– Veteran singer turned pastor Lebarty reveals how his celebrity lifestyle affected his marriage of 33 years
– Lebarty says he had it rough in his marriage of 33 years with his wife suffering for it
– He says he saw his wife as a hindrance to his musical career
Famous singer turned pastor Felix Lebarty
Veteran singer who has been married for 33 years reveals how he abandoned his marriage because of fame. Self-acclaimed Lover Boy, Felix Lebarty, who is now a pastor shot into limelight in the 80s with his debut album Lover Boy.
He is a living testimony of how not to live a life of celebrity. and how fame brings women and it effects on celebrity marriages. Lebarty has 17 children from several women this is when you call 2Baba Idibia’s experience as child’s play.

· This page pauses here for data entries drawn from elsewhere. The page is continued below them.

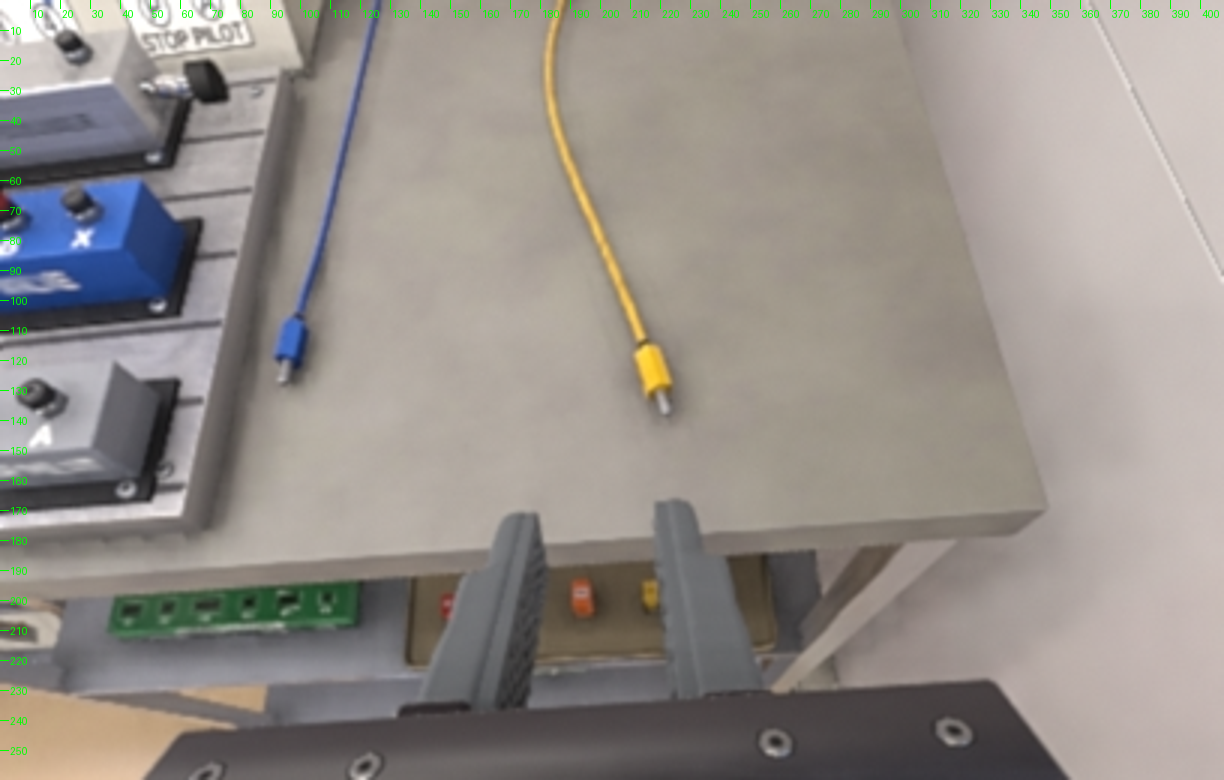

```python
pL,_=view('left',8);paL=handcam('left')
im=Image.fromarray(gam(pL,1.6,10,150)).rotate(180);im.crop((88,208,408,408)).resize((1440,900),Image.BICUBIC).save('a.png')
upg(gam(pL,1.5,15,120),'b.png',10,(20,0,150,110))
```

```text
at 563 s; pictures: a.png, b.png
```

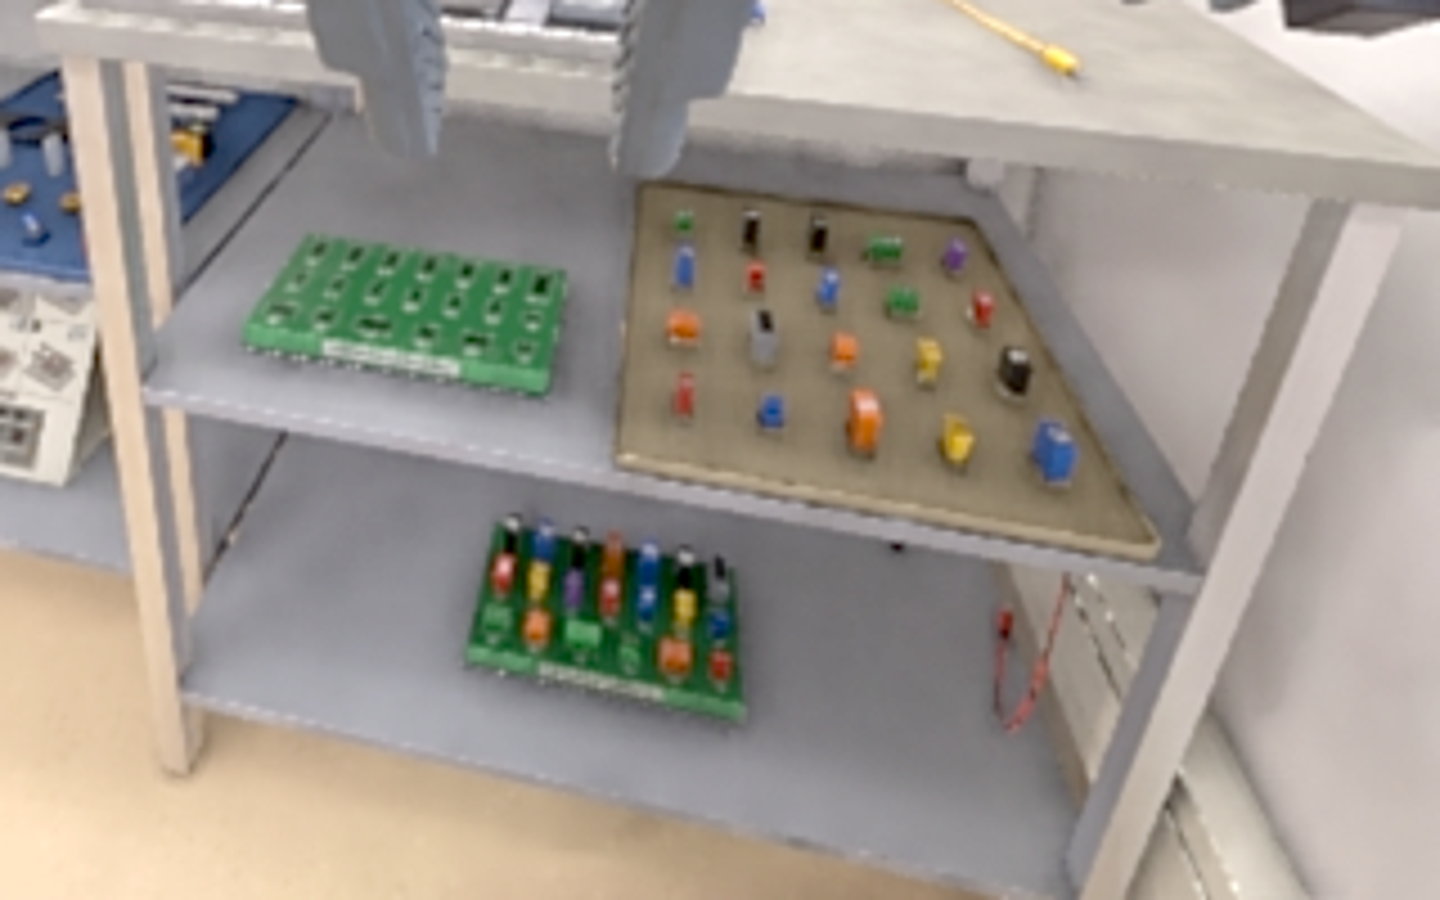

Have you enjoyed your marriage?
I would say my marriage has been on and off for the past 17 years. But I started enjoying it recently when I started understanding what marriage stands for. For some of us, when we got married, we don’t understand the meaning of marriage and the kind of institution we were getting into. So, a lot of us go into marriage out of lust. But when you now understand the spiritual value of marriage, it’s something that is so beautiful. When you are involved in it, it means that you are complete as a man. Marriage is a beautiful thing to experience by everyone. God cannot bless you when you are not complete.
What happened in the 17 years of your marriage?
During the first few years of my marriage, I was walking in the flesh. Perhaps, I was not a reliable person. When you are walking in the flesh, you see your wife as a hindrance or somebody that has come to disturb your life. You don’t actually like it. But by the time you begin to appreciate the spiritual value of marriage, you now begin to see her as your better half. You will appreciate the fact that she has come to fulfill your destiny. But why I said we have been off and on is because when we got married, we started raising children immediately. And it was myriad of problems all through. Problems because of lack of trust, seeing her as one’s slave, maltreating her because of the African setting. That was the ugly experience I had then. When I travelled with her to the United States, it was a whole lot of problems and I left her for almost five years. After five years, we came together again and that was when we had our last child. Thereafter, we separated again for about four years before we finally reconciled now. But this time, we had to do court marriage and, after that, I started enjoying my marriage. Though she’s based abroad, I am enjoying every bit of it now. Marriage is not a bed of roses, but it’s something that you really need God’s guidance and direction to sustain.
When I was ruling the airwaves in the 80s?
Marriage to me then was like a hindrance. It was like a burden to me. There was lack of understanding and respect for one’s partner. Though you are married, you are not faithful to your wife. That’s a dangerous practice that can destroy any marriage, it’s spiritual blindness.